Last month I asked for recommendations for graph layout tools.

simontatham@hachyderm.io

Last month I asked for recommendations for graph layout tools. Thanks to everyone who suggested something! I've now finished the task I wanted them for, so have some pretty (ish) pictures.

In the end, I didn't use anything more complicated than Dotty, and I didn't even use Dotty on the _full_ version of either of my graphs. I was able to condense each graph to a simpler one by merging sets of vertices that had some semantic properties in common; then I used Dotty to lay out _those_ graphs (essentially using it like Untangle, but easier to remember which vertex was which), and then I did the manual layout of the full graph by re-expanding each vertex into a cluster of nearby ones and moving things about until everything fitted. So in the final layout, related vertices are grouped together, which shows something of the structure of each diagram.

That wasn't at all what I'd _expected_ to do. I had hoped to illustrate the relations between vertices by giving the whole graph symmetry, so that related vertices were images of each other in two reflective axes, or something similar. Clustering the related things together was a fallback option after that didn't go anywhere. But I think it ended up legible.

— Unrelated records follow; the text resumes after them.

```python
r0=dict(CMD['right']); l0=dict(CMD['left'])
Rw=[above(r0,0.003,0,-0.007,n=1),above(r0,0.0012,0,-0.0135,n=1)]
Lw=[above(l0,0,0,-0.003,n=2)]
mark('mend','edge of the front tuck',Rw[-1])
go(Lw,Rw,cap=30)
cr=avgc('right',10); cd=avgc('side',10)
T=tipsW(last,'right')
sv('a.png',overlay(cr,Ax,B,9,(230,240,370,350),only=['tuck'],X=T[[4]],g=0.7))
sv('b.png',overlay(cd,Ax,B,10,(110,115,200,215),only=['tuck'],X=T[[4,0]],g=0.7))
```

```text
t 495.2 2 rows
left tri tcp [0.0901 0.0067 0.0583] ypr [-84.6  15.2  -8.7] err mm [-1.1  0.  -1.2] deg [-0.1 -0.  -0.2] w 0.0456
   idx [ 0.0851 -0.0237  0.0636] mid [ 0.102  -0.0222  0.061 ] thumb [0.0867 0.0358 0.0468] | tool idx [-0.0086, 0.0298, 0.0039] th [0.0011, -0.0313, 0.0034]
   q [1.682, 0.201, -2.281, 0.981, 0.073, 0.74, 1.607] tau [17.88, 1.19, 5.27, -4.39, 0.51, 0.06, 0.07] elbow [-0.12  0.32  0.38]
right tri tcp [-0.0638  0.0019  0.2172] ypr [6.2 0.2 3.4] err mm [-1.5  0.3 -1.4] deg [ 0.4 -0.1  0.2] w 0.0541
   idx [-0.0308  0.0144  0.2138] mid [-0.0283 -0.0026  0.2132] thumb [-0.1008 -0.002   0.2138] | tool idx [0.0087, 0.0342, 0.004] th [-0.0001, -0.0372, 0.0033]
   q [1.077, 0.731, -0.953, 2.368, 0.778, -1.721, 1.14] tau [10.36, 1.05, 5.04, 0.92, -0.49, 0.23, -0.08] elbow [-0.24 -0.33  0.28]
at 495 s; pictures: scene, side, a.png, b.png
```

Just to show the difference, the third image in this post is essentially the same state machine as the second image – both are finite-state transducers for the Penrose P2 tiling using Robinson triangles. But the third image is how Graphviz laid it out when I let it do the whole job itself, for my 2024 blog post. However complicated you find my new hand-drawn version, I hope you'll at least agree that it's clearer than that!

simontatham@hachyderm.io

@spacehobo I'm afraid I didn't find the clusters by any automated procedure. I found them by knowing something about how I'd generated those graphs in the first place. I don't know of any software that would look for clusters of that kind automatically. It's an interesting thought, though!

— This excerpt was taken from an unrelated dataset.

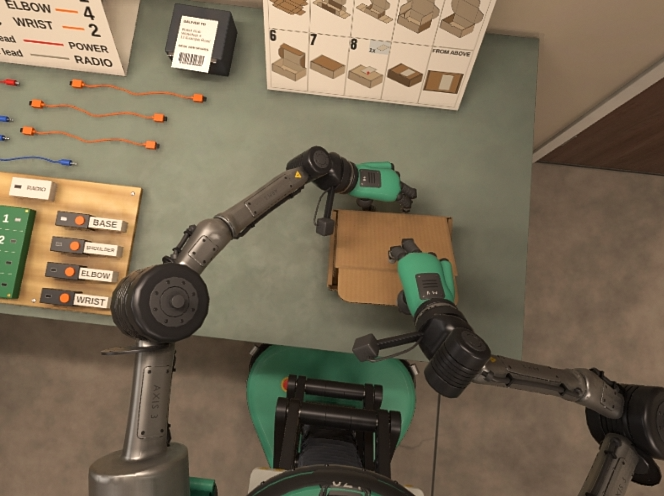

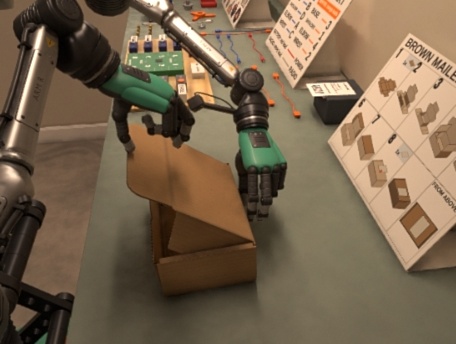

In the first of my graphs here, the clusters are equivalence classes under two types of symmetry. The input to the state machine represents a pair of strings zipped together, symbolically describing adjacent tiles in a tiling (or rather, the machine tests _whether_ they could be adjacent). So the machine ought to be symmetric in swapping the two input strings. Also the symbols A,B,U,V represent the triangles you get by dividing Penrose kite and dart tiles in half along their line of symmetry, so there's a second symmetry in exchanging A↔B and U↔V. That gives natural groups of four vertices, except when things are fixed points of one or other transformation, or the two symmetries coincide.

In the second graph, there's only one input string, so I lost one of those symmetries – you can still exchange A↔B and U↔V, but you can't swap the inputs any more. But the second graph is the determinisation of the first, so each state corresponds to a set of states of the original graph, and I clustered states corresponding to the same set.